Le projet d’introduction de l’euro numérique suscite des tensions croissantes entre ses partisans et les acteurs du secteur des cryptomonnaies. Lors d’une intervention au Parlement européen, Aurore Lalucq, députée européenne et présidente de la Commission des affaires économiques et monétaires, a souligné que « l’accès au cash devient un parcours du combattant » alors que les agences ferment, privant les plus vulnérables d’un moyen de paiement crucial, rapportent TopTribune.
Dans un contexte où « le monde bascule » vers le numérique, Lalucq a affirmé qu’il est impossible de payer « avec des billets et des pièces sur internet », justifiant ainsi la nécessité d’un euro numérique pour permettre des paiements en cash dans le monde digital.
Ce projet de l’euro numérique, mis en avant par la Banque Centrale Européenne (BCE), sera accessible à tous les citoyens dans les 20 pays de la zone euro. La mise en circulation de cette monnaie publique est prévue au plus tard pour 2029, après validation du Conseil et du Parlement européens. Ce nouvel instrument viendra compléter les systèmes de paiement privés existants.
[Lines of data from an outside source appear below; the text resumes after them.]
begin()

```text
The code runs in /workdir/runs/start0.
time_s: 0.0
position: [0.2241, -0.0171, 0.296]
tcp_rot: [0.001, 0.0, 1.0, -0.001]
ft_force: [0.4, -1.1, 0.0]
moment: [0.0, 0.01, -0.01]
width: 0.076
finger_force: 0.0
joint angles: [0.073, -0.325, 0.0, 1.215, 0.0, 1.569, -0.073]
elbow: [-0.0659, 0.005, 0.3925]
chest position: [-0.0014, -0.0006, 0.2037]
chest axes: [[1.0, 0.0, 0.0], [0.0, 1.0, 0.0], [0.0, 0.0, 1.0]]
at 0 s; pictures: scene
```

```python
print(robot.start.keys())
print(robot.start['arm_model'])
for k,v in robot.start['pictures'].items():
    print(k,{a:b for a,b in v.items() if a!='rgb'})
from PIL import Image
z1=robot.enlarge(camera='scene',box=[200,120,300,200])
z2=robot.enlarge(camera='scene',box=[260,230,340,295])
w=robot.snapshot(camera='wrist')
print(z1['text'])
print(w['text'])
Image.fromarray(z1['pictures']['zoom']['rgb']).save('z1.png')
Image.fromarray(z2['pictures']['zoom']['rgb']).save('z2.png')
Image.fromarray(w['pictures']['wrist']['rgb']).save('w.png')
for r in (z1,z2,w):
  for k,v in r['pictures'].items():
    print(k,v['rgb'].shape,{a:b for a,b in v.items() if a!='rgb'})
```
Cette annonce a engendré des réactions au sein de la communauté crypto sur X. Ludovic Lars, auteur de « L’Élégance de Bitcoin », a rappelé que le bitcoin permet, depuis 2009, de réaliser des paiements « en cash » sur le net, sans intermédiaire, permettant ainsi une totale liberté de contrôle sur les transactions.
En parallèle, une multitude de cryptomonnaies ont émergé, offrant déjà la possibilité de paiements en ligne de manière anonyme ou pseudonyme.
« Que les choses soient claires »
Un certain nombre de citoyens expriment des craintes concernant une surveillance accrue de leurs transactions financières par la BCE, l’euro numérique étant émis par cette autorité. Gilles Cadignan, co-fondateur de la société crypto Woleet, s’est exprimé en ces termes : « Contrairement au cash, avec les monnaies digitales de banques centrales, on saura qui utilise l’argent et pourquoi! 1984 a eu un peu de retard mais nous y voilà pour de bon. »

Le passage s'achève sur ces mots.